In business, there is a policy of contingency that provides a ready cushion in case of unexpected events. However, a global pandemic is seldom on any one's contingency list.
The world was thrown off balance due to Covid-19 and impacted many businesses severely due to the subsequent lockdown. Businesses that were once thriving were now scrambling to protect their employees, analyse the new risks to the market, and manage any further supply chain disruptions to curb the spread of the virus. Health and safety took priority at the cost of a crumbling economy.
Small and mid-sized businesses that are typically low on cash reserves and experience inconsistent cash flows became more vulnerable than ever. So, how do we flip this situation in our favour to survive and thrive?
Learning from past financial crises, it is wise for businesses to mitigate the ensuing damage from the corona virus at the earliest and develop a cash management strategy to mitigate overall business risks. Below are tried and tested tips that can help keep cash afloat even when the world is shut down:
1. Robust structures to manage supply chain risk
The biggest issues faced by organisations can be delayed payments by customers for the goods and services delivered, selling goods overseas, etc. Here, understanding the ongoing financial risk of related players in the market such as customers, trading partners, suppliers, etc. becomes a matter of critical consideration. Something as simple as a letter of credit from a bank vouching for the buyer's veracity can prove useful in inventory financing as goods are in transit and are a reliable means of tracking the transaction.
2. Reduction of variable costs
Rather than minimizing fixed costs to reduce cash outflows, organisations can opt for reducing variable costs. Encouraging travel ban, placing tabs on discretionary spending, hiring freezes, redistribution of work to existing permanent workforce, etc. are some methods to preserve cash. When labour is a significant cost line in your business, consider options that might help reduce spend to avoid getting into situations where layoffs are required.
3. Have short-term financing in place
In such circumstances, it is not wise to assume that the previously available channels of financing shall be available currently. However, make the best of new financing schemes rolled out by the government. This pandemic presents the opportunity of interacting better with your financiers to ensure an uninterrupted credit receipt and if needed, explore new channels of credit and finance that are available on short-term basis quickly.
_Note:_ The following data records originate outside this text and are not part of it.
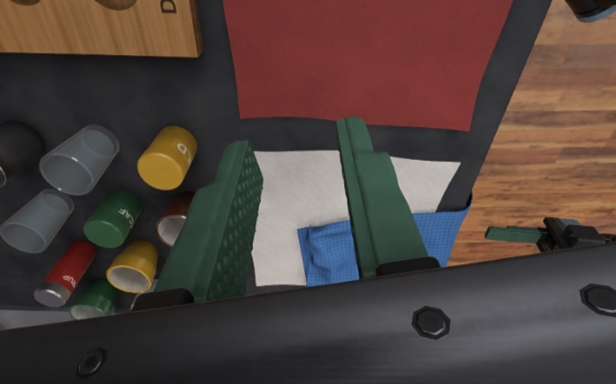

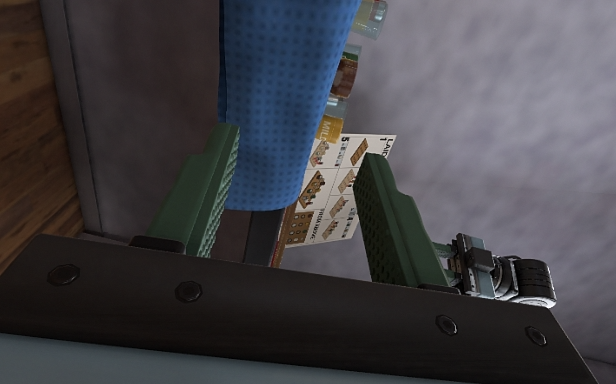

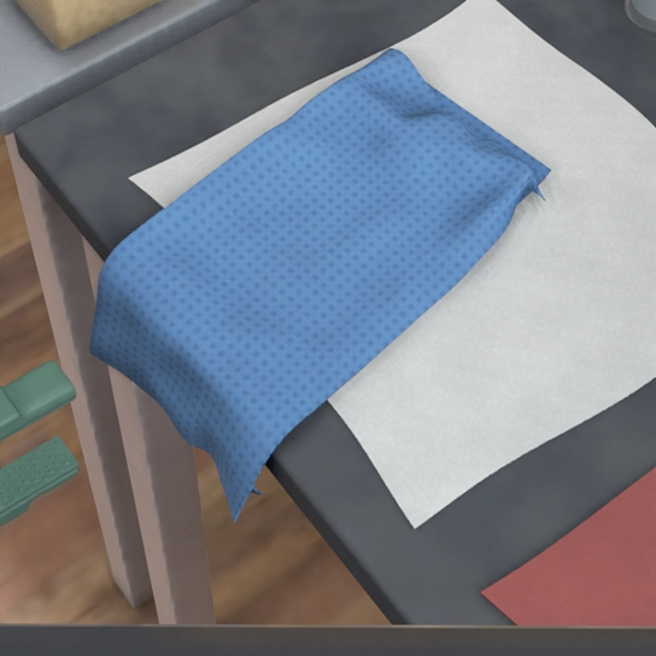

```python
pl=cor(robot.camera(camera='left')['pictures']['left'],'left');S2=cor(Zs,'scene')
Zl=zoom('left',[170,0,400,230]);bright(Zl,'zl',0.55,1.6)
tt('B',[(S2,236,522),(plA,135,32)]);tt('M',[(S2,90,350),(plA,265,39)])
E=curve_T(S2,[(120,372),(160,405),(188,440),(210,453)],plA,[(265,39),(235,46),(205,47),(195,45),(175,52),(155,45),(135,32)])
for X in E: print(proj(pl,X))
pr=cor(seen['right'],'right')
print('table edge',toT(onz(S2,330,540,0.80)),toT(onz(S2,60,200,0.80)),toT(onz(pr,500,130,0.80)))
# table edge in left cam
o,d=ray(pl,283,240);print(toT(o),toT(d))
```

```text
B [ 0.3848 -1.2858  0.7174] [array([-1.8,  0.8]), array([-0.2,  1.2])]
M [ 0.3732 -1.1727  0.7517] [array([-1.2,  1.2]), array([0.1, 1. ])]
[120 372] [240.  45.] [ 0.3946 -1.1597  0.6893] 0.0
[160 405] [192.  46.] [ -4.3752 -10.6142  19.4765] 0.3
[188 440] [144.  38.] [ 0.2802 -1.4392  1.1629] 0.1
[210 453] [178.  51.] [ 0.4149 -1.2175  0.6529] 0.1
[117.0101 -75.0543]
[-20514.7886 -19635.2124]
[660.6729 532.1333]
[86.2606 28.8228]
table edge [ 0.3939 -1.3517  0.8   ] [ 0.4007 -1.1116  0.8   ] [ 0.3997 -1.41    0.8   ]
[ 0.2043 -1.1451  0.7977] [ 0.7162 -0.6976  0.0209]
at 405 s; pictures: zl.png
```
4. Early payment discounting
Though not ideal, discounting your invoices for early payment may be an extremely effective way of generating quick cash-flows during this time. Most banks and a host of new age lending platforms provide invoice discounting facility.
5. Improve operations and tracking
Track your cashflow position on a day-to-day basis. Make sure you have someone who is constantly talking to your clients on receivables. Where possible, collect money from clients who can pay at the earliest. Having an automated way of tracking the cashflow situation and your runway will protect you from unexpected surprises.
6. Shun the microscopic view of business
The entire business ecosystem needs to be paid attention to gauge the possible upstream and downstream impact of the pandemic. High-level risk assessments must be conducted to identify any sole-source suppliers facing a crisis to avoid any problems beforehand. Organisations may even opt to buy out their stake or indulge in takeovers despite being a risky option to protect the supply chain and maintain cash flows.
The corporate world has severely hit a large snag because of the pandemic but has not stopped people from maneuvering their way into adopting creative solutions. Cash flow management is important for the survival of any business organisation. By taking prudent steps, we can safeguard the future of our business and make sure there is a smooth transition to normal business operations eventually.